Не бил, не мучил и не жег,
— Далеко до беды.
Вступил он только на порог
И попросил воды.
Не бил, не мучил и не жег,
— Всему свой срок и ряд.
Но он входил, уже он мог
Войти, чужой солдат.
Эта задача у нас и была. Люди должны понимать, что это за машина, что это за страшная сила, с которой Джалиль вступил в единоборство. Не столкнулся! Столкнулся – это когда случайно. А он пошел на нее сознательно, вступил в этой бой, абсолютно неравный – и победил. Несмотря на то, что Муса Джалиль был мусульманин, для меня эта тема христианская. Она созвучна с первыми словами Пасхальной молитвы: «Христос воскресе, смертию смерь поправ».
– Слышала, что зрителям понравились стихи Джалиля, включенные в сценическое действие. Это действительно хороший режиссерский ход. Кто подбирал стихи?

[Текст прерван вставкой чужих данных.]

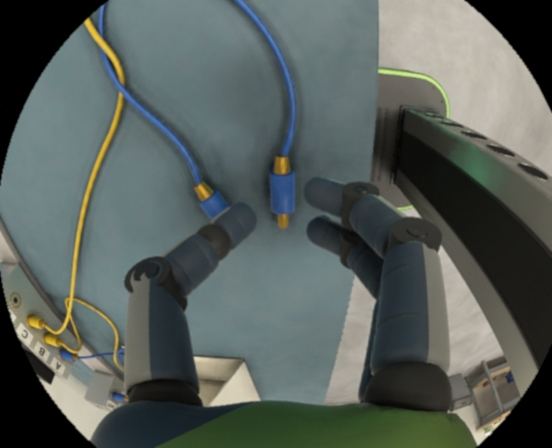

– Известный поэт Ренат Харис. Скажем ему спасибо. Мне очень приятно, что Ренат Магсумович, несмотря на свою светскость и некоторую ангажированность, – действительно поэт. Не стихотворец и стихоплет, а именно поэт. Он человек творческий, он любит театр. Он органически ощущает потребность взаимодействия с драматургией, со сценическим пространством, с действием. Он не видел весь спектакль целиком, мы немного поговорили – и он подобрал именно эти стихи. Ильдус Ахметзянов и Эдик Трескин их великолепно прочитали. Ильдус Ханифович – вообще мой любимый чтец. Меня спросили: не слишком ли пафосно он читает. Но по-другому это читать нельзя. Я глубоко убежден, что Ильдус Ханифович великолепно сделал бы это и на русском языке, хотя его смущает его татарский акцент.

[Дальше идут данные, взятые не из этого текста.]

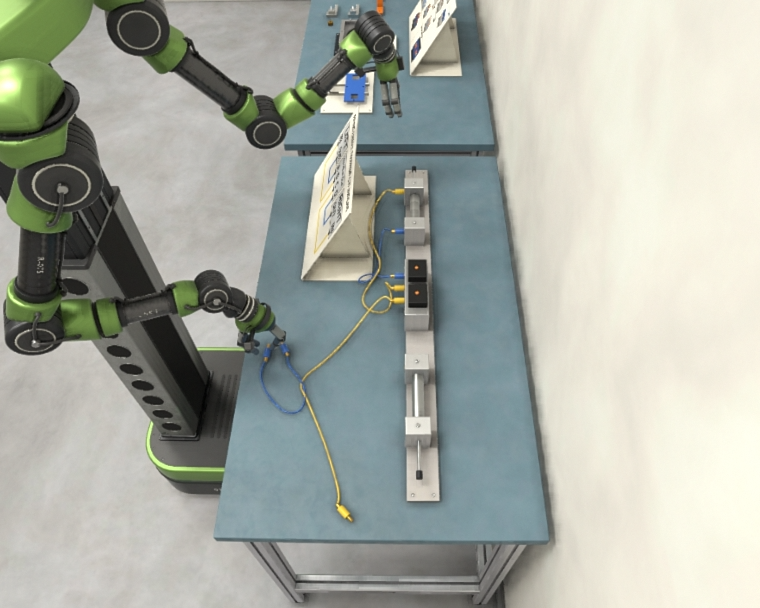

– Но это дополнительное впечатление – стихи в исполнении двух артистов. Хочу проверить свои ощущения. Порой мне казалось, что слишком много фортиссимо. Сначала я даже подумала, что это ошибка звукорежиссера. А потом убедилась, что это сознательное решение – очень громко.

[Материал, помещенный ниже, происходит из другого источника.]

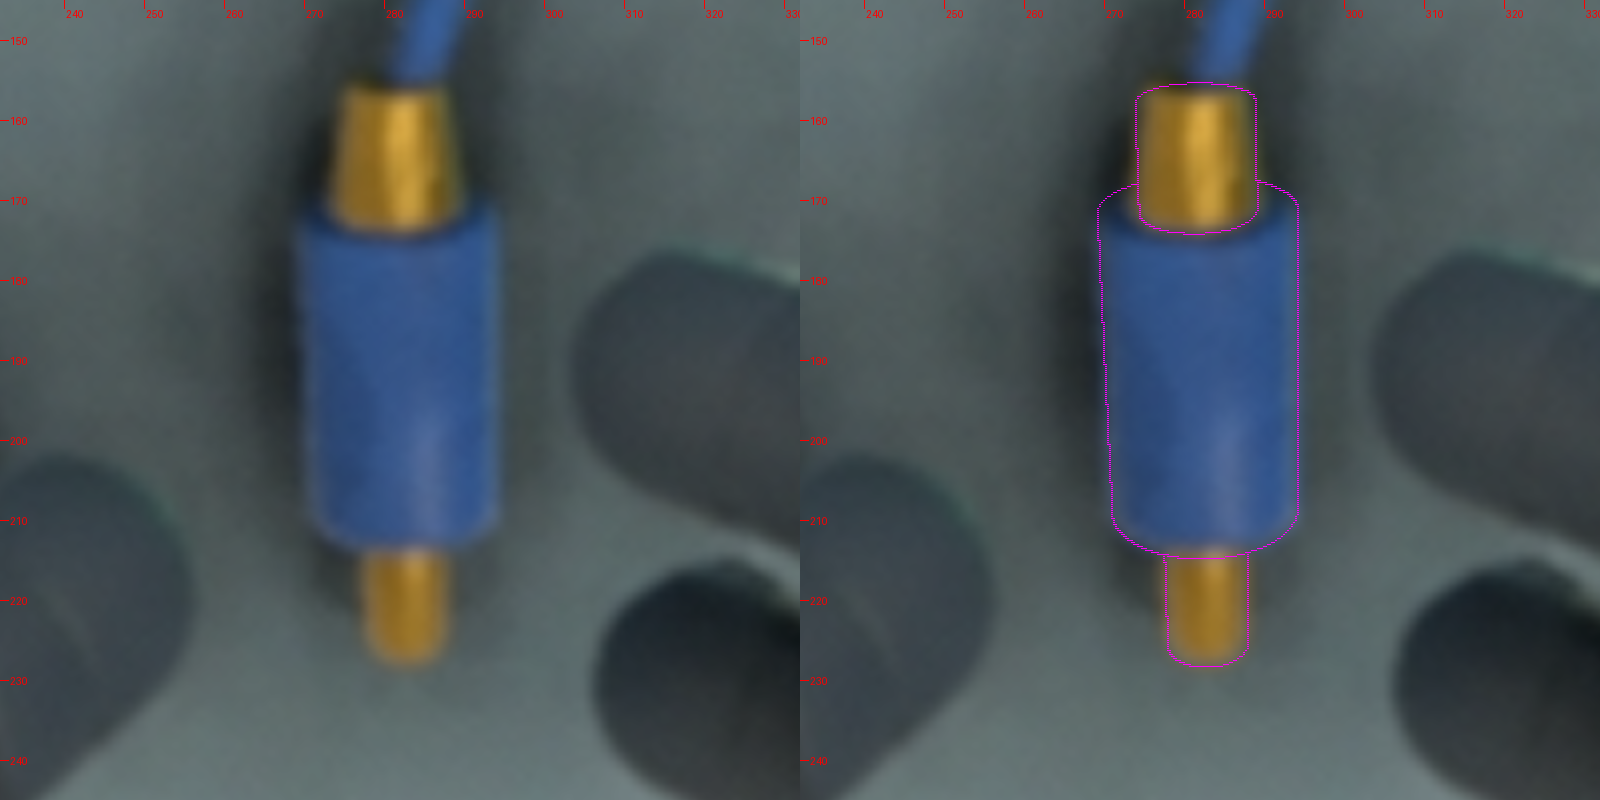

– Но была и масса лирических сцен. К тому же зрители, в том числе мои гости из Москвы, просто обманулись в своих звуковых ощущениях. Кажется, что это было очень громко, а там было очень тихо. Дело в том, что на фоне больших контрастов перепады звучания воспринимаются острее. Это и была наша задача. Вы заметили – тема Моабитской тюрьмы проходит через весь спектакль. Хотел бы отметить, что у этой оперы хорошее либретто на татарском языке. Действительно хороший текст. И слышно, что Жиганов писал музыку на него. А последующий перевод – это уголовное преступление. Поэтому мы поменяли русский перевод.
– И кого мы должны благодарить за это?
– Рамзия Идиатулловна Такташ дала подстрочник. Если вы обратили внимание, мы восстановили почти все картины, не вошедшие в предыдущую музыкальную редакцию Фуата Мансурова, например, картину в госпитале. Мы сделали минимальные купюры и использовали весь музыкальный материал.
– Важно то, что ваш «Джалиль» лишний раз доказал, что Назиб Жиганов – замечательный композитор. Как это ни странно, но у нас есть люди, которые это оспаривают.
– Я когда слышал эту оперу в клавирном исполнении, мне стало скучно. Даже подумал: во что я ввязываюсь? Я ни за что здесь не зацеплюсь. Я не чувствую здесь никакой музыкальной драматургии. А когда я ее послушал в симфоническом исполнении, я понял, о чем идет речь. Музыкальные партии у Жиганова – как симфонические инструменты. Мышление другое, понимаете? Жиганов был настоящий композитор. Народных артистов СССР тогда кому попало не давали. Это сейчас у нас «Поющие трусы» народных артистов России получают. Но это надо заслужить.
– А что вы думаете о дальнейшей жизни этого спектакля. Признаюсь, слышала не одно мнение о том, что люди не будут на него ходить.
– Я не пророк. Я не могу этого сказать. Знаю, что сейчас ведутся переговоры о включении «Джалиля» в афишу Шаляпинского фестиваля. Я думаю, что мы всегда будем видеть его 9 Мая.
– А вы не хотите показать «Джалиля» на других сценах?
– Понимаете, это сложная проблема. Я бы с удовольствием это сделал. Считаю, что на Днях культуры Татарстана, которые пройдут в ноябре в Москве, можно было бы показать два балета и две оперы. Но не «Джалиля». Этот спектакль можно показать только в музыкальном театре имени Станиславского и Немировича-Данченко, потому что его сцена оснащена, подобно нашей. Но договариваться с театром надо за год, когда театры формируют свой репертуар.